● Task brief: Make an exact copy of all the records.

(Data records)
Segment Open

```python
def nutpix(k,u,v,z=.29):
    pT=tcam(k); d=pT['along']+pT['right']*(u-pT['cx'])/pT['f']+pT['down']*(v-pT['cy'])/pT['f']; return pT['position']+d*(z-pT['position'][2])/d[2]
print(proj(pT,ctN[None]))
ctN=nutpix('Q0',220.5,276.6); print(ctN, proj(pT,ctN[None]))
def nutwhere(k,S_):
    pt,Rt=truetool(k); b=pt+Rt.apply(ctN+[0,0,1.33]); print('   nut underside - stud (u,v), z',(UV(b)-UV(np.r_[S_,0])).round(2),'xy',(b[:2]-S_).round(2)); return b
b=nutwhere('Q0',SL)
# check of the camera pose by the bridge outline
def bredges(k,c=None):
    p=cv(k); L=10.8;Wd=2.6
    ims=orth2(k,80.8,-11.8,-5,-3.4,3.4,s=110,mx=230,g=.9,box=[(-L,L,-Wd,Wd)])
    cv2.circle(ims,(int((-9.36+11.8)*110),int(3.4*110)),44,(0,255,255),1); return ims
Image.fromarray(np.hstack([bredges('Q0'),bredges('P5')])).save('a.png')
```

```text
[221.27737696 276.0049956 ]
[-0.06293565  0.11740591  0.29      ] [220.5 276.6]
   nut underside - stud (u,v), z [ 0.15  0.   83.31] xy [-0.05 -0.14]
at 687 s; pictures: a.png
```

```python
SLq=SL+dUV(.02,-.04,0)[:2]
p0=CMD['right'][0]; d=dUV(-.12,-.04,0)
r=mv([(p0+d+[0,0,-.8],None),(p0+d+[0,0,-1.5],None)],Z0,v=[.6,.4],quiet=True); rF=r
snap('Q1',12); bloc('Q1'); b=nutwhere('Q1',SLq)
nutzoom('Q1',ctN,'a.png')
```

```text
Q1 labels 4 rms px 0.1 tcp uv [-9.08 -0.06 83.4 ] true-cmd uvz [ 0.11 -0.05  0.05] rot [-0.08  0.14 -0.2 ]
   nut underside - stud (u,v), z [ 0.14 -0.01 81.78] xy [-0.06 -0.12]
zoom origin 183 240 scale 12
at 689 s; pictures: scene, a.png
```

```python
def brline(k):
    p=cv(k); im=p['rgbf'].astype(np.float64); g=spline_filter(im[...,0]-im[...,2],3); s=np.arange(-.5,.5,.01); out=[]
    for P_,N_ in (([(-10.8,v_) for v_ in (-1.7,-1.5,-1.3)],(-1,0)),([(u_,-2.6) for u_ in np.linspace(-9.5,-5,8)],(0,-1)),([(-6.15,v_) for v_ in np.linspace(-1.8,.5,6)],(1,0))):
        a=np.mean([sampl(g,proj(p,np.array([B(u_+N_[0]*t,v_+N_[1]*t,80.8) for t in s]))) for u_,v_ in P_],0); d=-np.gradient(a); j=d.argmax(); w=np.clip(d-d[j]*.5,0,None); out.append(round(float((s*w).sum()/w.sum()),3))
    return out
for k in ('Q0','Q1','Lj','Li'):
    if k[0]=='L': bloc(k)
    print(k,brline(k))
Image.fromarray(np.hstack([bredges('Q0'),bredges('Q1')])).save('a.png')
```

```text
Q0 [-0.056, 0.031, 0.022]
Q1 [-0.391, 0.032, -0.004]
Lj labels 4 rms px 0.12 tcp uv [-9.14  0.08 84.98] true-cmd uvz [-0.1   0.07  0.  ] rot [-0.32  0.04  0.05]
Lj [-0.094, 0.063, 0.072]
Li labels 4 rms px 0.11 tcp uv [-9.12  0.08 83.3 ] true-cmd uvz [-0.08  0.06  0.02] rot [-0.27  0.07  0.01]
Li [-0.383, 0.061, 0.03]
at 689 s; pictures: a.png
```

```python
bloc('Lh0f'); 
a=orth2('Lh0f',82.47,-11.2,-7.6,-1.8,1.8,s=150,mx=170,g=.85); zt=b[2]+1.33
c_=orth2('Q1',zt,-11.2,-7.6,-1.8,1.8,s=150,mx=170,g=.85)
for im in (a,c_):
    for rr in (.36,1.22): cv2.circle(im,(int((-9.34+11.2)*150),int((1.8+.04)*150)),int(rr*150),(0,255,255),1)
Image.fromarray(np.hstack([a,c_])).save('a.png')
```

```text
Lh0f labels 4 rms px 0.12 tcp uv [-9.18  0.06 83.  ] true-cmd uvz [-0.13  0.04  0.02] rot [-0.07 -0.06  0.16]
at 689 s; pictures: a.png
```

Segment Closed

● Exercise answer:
```python
def nutpix(k,u,v,z=.29):
    pT=tcam(k); d=pT['along']+pT['right']*(u-pT['cx'])/pT['f']+pT['down']*(v-pT['cy'])/pT['f']; return pT['position']+d*(z-pT['position'][2])/d[2]
print(proj(pT,ctN[None]))
ctN=nutpix('Q0',220.5,276.6); print(ctN, proj(pT,ctN[None]))
def nutwhere(k,S_):
    pt,Rt=truetool(k); b=pt+Rt.apply(ctN+[0,0,1.33]); print('   nut underside - stud (u,v), z',(UV(b)-UV(np.r_[S_,0])).round(2),'xy',(b[:2]-S_).round(2)); return b
b=nutwhere('Q0',SL)
# check of the camera pose by the bridge outline
def bredges(k,c=None):
    p=cv(k); L=10.8;Wd=2.6
    ims=orth2(k,80.8,-11.8,-5,-3.4,3.4,s=110,mx=230,g=.9,box=[(-L,L,-Wd,Wd)])
    cv2.circle(ims,(int((-9.36+11.8)*110),int(3.4*110)),44,(0,255,255),1); return ims
Image.fromarray(np.hstack([bredges('Q0'),bredges('P5')])).save('a.png')
```

```text
[221.27737696 276.0049956 ]
[-0.06293565  0.11740591  0.29      ] [220.5 276.6]
   nut underside - stud (u,v), z [ 0.15  0.   83.31] xy [-0.05 -0.14]
at 687 s; pictures: a.png
```

```python
SLq=SL+dUV(.02,-.04,0)[:2]
p0=CMD['right'][0]; d=dUV(-.12,-.04,0)
r=mv([(p0+d+[0,0,-.8],None),(p0+d+[0,0,-1.5],None)],Z0,v=[.6,.4],quiet=True); rF=r
snap('Q1',12); bloc('Q1'); b=nutwhere('Q1',SLq)
nutzoom('Q1',ctN,'a.png')
```

```text
Q1 labels 4 rms px 0.1 tcp uv [-9.08 -0.06 83.4 ] true-cmd uvz [ 0.11 -0.05  0.05] rot [-0.08  0.14 -0.2 ]
   nut underside - stud (u,v), z [ 0.14 -0.01 81.78] xy [-0.06 -0.12]
zoom origin 183 240 scale 12
at 689 s; pictures: scene, a.png
```

```python
def brline(k):
    p=cv(k); im=p['rgbf'].astype(np.float64); g=spline_filter(im[...,0]-im[...,2],3); s=np.arange(-.5,.5,.01); out=[]
    for P_,N_ in (([(-10.8,v_) for v_ in (-1.7,-1.5,-1.3)],(-1,0)),([(u_,-2.6) for u_ in np.linspace(-9.5,-5,8)],(0,-1)),([(-6.15,v_) for v_ in np.linspace(-1.8,.5,6)],(1,0))):
        a=np.mean([sampl(g,proj(p,np.array([B(u_+N_[0]*t,v_+N_[1]*t,80.8) for t in s]))) for u_,v_ in P_],0); d=-np.gradient(a); j=d.argmax(); w=np.clip(d-d[j]*.5,0,None); out.append(round(float((s*w).sum()/w.sum()),3))
    return out
for k in ('Q0','Q1','Lj','Li'):
    if k[0]=='L': bloc(k)
    print(k,brline(k))
Image.fromarray(np.hstack([bredges('Q0'),bredges('Q1')])).save('a.png')
```

```text
Q0 [-0.056, 0.031, 0.022]
Q1 [-0.391, 0.032, -0.004]
Lj labels 4 rms px 0.12 tcp uv [-9.14  0.08 84.98] true-cmd uvz [-0.1   0.07  0.  ] rot [-0.32  0.04  0.05]
Lj [-0.094, 0.063, 0.072]
Li labels 4 rms px 0.11 tcp uv [-9.12  0.08 83.3 ] true-cmd uvz [-0.08  0.06  0.02] rot [-0.27  0.07  0.01]
Li [-0.383, 0.061, 0.03]
at 689 s; pictures: a.png
```

```python
bloc('Lh0f'); 
a=orth2('Lh0f',82.47,-11.2,-7.6,-1.8,1.8,s=150,mx=170,g=.85); zt=b[2]+1.33
c_=orth2('Q1',zt,-11.2,-7.6,-1.8,1.8,s=150,mx=170,g=.85)
for im in (a,c_):
    for rr in (.36,1.22): cv2.circle(im,(int((-9.34+11.2)*150),int((1.8+.04)*150)),int(rr*150),(0,255,255),1)
Image.fromarray(np.hstack([a,c_])).save('a.png')
```

```text
Lh0f labels 4 rms px 0.12 tcp uv [-9.18  0.06 83.  ] true-cmd uvz [-0.13  0.04  0.02] rot [-0.07 -0.06  0.16]
at 689 s; pictures: a.png
```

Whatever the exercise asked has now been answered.